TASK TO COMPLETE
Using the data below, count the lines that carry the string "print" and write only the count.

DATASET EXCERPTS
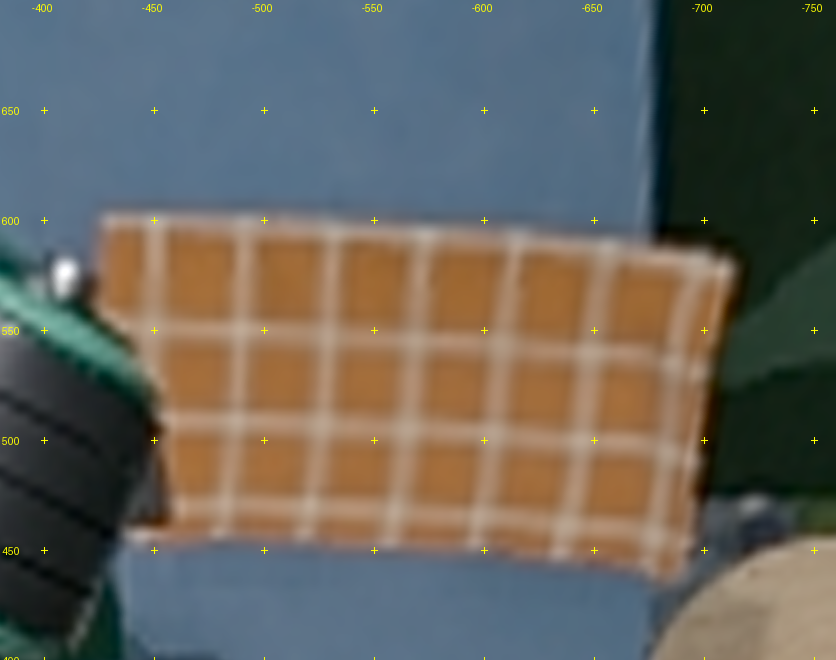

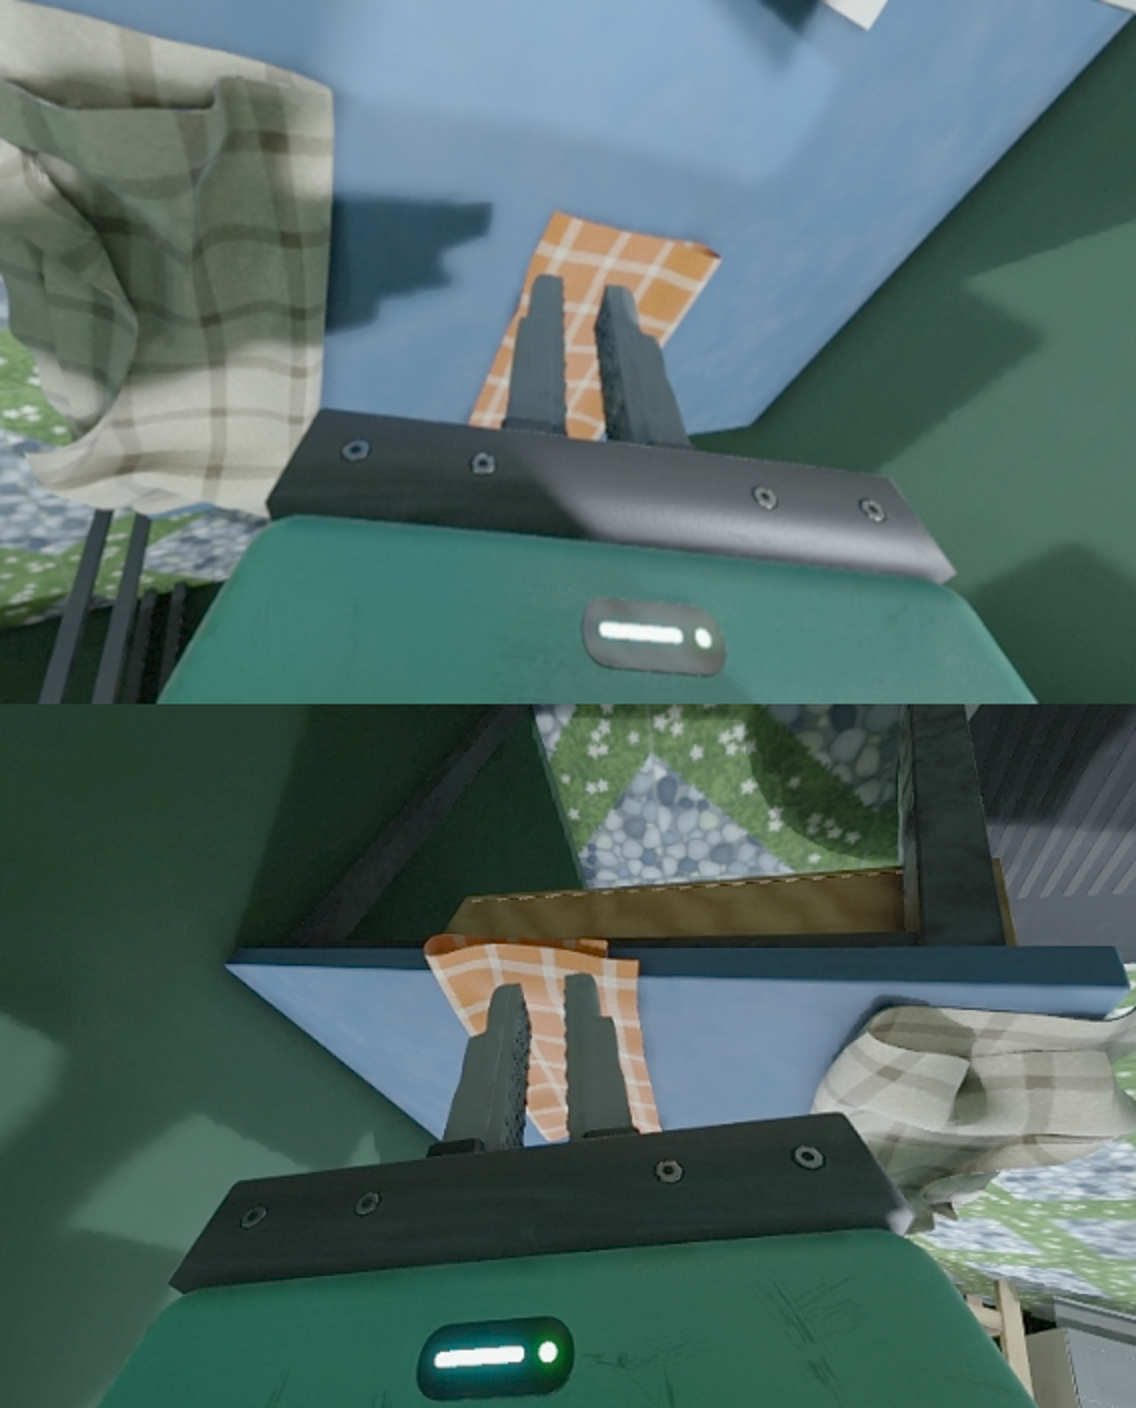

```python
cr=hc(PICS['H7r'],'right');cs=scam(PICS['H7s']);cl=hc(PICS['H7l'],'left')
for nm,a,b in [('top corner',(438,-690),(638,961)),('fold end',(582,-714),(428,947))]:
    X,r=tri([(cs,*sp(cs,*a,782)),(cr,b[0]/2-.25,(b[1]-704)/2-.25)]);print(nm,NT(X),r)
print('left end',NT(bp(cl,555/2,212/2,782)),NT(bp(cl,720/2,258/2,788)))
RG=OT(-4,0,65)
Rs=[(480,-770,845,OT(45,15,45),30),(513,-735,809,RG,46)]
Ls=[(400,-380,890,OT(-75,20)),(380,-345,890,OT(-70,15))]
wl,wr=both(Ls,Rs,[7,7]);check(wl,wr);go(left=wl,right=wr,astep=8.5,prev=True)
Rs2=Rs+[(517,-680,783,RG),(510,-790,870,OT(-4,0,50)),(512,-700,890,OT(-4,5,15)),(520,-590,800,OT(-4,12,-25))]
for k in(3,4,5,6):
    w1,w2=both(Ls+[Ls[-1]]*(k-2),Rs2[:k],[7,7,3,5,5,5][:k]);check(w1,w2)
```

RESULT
2